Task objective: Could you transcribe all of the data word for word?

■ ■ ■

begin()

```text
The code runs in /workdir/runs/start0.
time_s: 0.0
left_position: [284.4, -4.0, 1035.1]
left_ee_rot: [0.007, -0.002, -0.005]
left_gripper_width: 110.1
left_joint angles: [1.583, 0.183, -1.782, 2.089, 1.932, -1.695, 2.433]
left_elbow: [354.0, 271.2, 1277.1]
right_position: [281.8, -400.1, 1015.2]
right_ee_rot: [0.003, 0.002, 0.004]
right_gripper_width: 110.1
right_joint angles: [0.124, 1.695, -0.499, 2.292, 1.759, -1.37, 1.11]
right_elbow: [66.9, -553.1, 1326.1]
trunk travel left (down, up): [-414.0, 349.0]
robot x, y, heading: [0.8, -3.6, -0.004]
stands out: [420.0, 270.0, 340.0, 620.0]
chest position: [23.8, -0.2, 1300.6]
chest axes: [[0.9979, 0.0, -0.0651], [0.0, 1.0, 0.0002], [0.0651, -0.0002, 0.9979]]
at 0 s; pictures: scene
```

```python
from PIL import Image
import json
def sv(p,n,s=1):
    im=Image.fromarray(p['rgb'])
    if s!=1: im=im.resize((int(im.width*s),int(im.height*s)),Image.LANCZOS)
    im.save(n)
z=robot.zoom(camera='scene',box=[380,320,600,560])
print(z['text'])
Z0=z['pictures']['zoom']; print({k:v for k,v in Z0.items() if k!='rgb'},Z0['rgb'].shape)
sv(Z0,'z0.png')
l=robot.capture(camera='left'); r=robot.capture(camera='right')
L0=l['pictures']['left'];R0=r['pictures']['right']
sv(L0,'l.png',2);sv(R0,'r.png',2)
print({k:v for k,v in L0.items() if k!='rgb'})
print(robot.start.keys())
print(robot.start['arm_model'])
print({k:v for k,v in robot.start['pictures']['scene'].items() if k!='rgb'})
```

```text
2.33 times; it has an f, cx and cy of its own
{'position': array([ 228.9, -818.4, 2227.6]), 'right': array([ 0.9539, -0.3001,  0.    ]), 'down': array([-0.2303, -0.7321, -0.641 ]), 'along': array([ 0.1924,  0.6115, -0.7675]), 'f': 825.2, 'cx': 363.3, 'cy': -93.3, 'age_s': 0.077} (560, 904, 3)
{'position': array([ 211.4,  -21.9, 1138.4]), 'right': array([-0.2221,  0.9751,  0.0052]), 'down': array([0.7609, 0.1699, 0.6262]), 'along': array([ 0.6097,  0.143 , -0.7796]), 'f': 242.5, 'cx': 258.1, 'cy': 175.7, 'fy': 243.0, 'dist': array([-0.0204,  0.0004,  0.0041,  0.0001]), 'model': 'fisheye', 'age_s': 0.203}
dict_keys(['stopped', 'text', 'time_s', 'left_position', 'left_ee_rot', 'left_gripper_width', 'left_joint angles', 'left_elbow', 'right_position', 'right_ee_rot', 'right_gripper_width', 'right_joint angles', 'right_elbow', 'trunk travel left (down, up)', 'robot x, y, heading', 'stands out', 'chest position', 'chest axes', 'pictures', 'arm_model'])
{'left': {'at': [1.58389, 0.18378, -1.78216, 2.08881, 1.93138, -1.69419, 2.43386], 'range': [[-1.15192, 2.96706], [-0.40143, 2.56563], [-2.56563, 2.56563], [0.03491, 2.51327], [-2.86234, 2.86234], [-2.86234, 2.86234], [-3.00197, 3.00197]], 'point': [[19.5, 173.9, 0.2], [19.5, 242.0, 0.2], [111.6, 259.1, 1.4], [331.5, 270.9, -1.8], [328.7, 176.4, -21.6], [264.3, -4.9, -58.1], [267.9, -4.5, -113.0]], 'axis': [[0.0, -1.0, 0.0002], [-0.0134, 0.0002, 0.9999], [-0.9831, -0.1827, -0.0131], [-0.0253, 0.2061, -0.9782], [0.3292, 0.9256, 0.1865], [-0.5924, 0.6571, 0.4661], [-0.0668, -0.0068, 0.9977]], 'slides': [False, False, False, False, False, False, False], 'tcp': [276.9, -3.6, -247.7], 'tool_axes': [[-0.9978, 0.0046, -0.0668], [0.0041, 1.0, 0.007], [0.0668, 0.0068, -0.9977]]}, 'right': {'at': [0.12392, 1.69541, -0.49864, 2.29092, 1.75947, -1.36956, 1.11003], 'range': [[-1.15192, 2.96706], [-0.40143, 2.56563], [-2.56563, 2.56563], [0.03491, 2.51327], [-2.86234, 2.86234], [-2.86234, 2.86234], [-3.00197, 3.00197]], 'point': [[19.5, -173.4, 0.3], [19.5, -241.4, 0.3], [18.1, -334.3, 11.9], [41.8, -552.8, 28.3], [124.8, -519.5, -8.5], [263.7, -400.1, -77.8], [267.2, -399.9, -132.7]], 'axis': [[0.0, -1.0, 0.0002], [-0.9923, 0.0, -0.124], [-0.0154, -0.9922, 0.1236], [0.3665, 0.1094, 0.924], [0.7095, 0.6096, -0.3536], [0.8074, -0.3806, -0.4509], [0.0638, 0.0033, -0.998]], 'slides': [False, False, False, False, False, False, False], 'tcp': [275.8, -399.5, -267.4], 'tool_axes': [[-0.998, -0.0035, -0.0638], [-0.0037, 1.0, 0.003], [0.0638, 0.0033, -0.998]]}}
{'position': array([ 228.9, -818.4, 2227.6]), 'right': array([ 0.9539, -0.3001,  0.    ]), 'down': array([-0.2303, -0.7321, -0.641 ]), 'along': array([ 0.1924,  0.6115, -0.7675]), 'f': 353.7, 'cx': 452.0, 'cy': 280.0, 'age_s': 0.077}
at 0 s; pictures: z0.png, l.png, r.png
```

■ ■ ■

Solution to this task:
begin()

```text
The code runs in /workdir/runs/start0.
time_s: 0.0
left_position: [284.4, -4.0, 1035.1]
left_ee_rot: [0.007, -0.002, -0.005]
left_gripper_width: 110.1
left_joint angles: [1.583, 0.183, -1.782, 2.089, 1.932, -1.695, 2.433]
left_elbow: [354.0, 271.2, 1277.1]
right_position: [281.8, -400.1, 1015.2]
right_ee_rot: [0.003, 0.002, 0.004]
right_gripper_width: 110.1
right_joint angles: [0.124, 1.695, -0.499, 2.292, 1.759, -1.37, 1.11]
right_elbow: [66.9, -553.1, 1326.1]
trunk travel left (down, up): [-414.0, 349.0]
robot x, y, heading: [0.8, -3.6, -0.004]
stands out: [420.0, 270.0, 340.0, 620.0]
chest position: [23.8, -0.2, 1300.6]
chest axes: [[0.9979, 0.0, -0.0651], [0.0, 1.0, 0.0002], [0.0651, -0.0002, 0.9979]]
at 0 s; pictures: scene
```

```python
from PIL import Image
import json
def sv(p,n,s=1):
    im=Image.fromarray(p['rgb'])
    if s!=1: im=im.resize((int(im.width*s),int(im.height*s)),Image.LANCZOS)
    im.save(n)
z=robot.zoom(camera='scene',box=[380,320,600,560])
print(z['text'])
Z0=z['pictures']['zoom']; print({k:v for k,v in Z0.items() if k!='rgb'},Z0['rgb'].shape)
sv(Z0,'z0.png')
l=robot.capture(camera='left'); r=robot.capture(camera='right')
L0=l['pictures']['left'];R0=r['pictures']['right']
sv(L0,'l.png',2);sv(R0,'r.png',2)
print({k:v for k,v in L0.items() if k!='rgb'})
print(robot.start.keys())
print(robot.start['arm_model'])
print({k:v for k,v in robot.start['pictures']['scene'].items() if k!='rgb'})
```

```text
2.33 times; it has an f, cx and cy of its own
{'position': array([ 228.9, -818.4, 2227.6]), 'right': array([ 0.9539, -0.3001,  0.    ]), 'down': array([-0.2303, -0.7321, -0.641 ]), 'along': array([ 0.1924,  0.6115, -0.7675]), 'f': 825.2, 'cx': 363.3, 'cy': -93.3, 'age_s': 0.077} (560, 904, 3)
{'position': array([ 211.4,  -21.9, 1138.4]), 'right': array([-0.2221,  0.9751,  0.0052]), 'down': array([0.7609, 0.1699, 0.6262]), 'along': array([ 0.6097,  0.143 , -0.7796]), 'f': 242.5, 'cx': 258.1, 'cy': 175.7, 'fy': 243.0, 'dist': array([-0.0204,  0.0004,  0.0041,  0.0001]), 'model': 'fisheye', 'age_s': 0.203}
dict_keys(['stopped', 'text', 'time_s', 'left_position', 'left_ee_rot', 'left_gripper_width', 'left_joint angles', 'left_elbow', 'right_position', 'right_ee_rot', 'right_gripper_width', 'right_joint angles', 'right_elbow', 'trunk travel left (down, up)', 'robot x, y, heading', 'stands out', 'chest position', 'chest axes', 'pictures', 'arm_model'])
{'left': {'at': [1.58389, 0.18378, -1.78216, 2.08881, 1.93138, -1.69419, 2.43386], 'range': [[-1.15192, 2.96706], [-0.40143, 2.56563], [-2.56563, 2.56563], [0.03491, 2.51327], [-2.86234, 2.86234], [-2.86234, 2.86234], [-3.00197, 3.00197]], 'point': [[19.5, 173.9, 0.2], [19.5, 242.0, 0.2], [111.6, 259.1, 1.4], [331.5, 270.9, -1.8], [328.7, 176.4, -21.6], [264.3, -4.9, -58.1], [267.9, -4.5, -113.0]], 'axis': [[0.0, -1.0, 0.0002], [-0.0134, 0.0002, 0.9999], [-0.9831, -0.1827, -0.0131], [-0.0253, 0.2061, -0.9782], [0.3292, 0.9256, 0.1865], [-0.5924, 0.6571, 0.4661], [-0.0668, -0.0068, 0.9977]], 'slides': [False, False, False, False, False, False, False], 'tcp': [276.9, -3.6, -247.7], 'tool_axes': [[-0.9978, 0.0046, -0.0668], [0.0041, 1.0, 0.007], [0.0668, 0.0068, -0.9977]]}, 'right': {'at': [0.12392, 1.69541, -0.49864, 2.29092, 1.75947, -1.36956, 1.11003], 'range': [[-1.15192, 2.96706], [-0.40143, 2.56563], [-2.56563, 2.56563], [0.03491, 2.51327], [-2.86234, 2.86234], [-2.86234, 2.86234], [-3.00197, 3.00197]], 'point': [[19.5, -173.4, 0.3], [19.5, -241.4, 0.3], [18.1, -334.3, 11.9], [41.8, -552.8, 28.3], [124.8, -519.5, -8.5], [263.7, -400.1, -77.8], [267.2, -399.9, -132.7]], 'axis': [[0.0, -1.0, 0.0002], [-0.9923, 0.0, -0.124], [-0.0154, -0.9922, 0.1236], [0.3665, 0.1094, 0.924], [0.7095, 0.6096, -0.3536], [0.8074, -0.3806, -0.4509], [0.0638, 0.0033, -0.998]], 'slides': [False, False, False, False, False, False, False], 'tcp': [275.8, -399.5, -267.4], 'tool_axes': [[-0.998, -0.0035, -0.0638], [-0.0037, 1.0, 0.003], [0.0638, 0.0033, -0.998]]}}
{'position': array([ 228.9, -818.4, 2227.6]), 'right': array([ 0.9539, -0.3001,  0.    ]), 'down': array([-0.2303, -0.7321, -0.641 ]), 'along': array([ 0.1924,  0.6115, -0.7675]), 'f': 353.7, 'cx': 452.0, 'cy': 280.0, 'age_s': 0.077}
at 0 s; pictures: z0.png, l.png, r.png
```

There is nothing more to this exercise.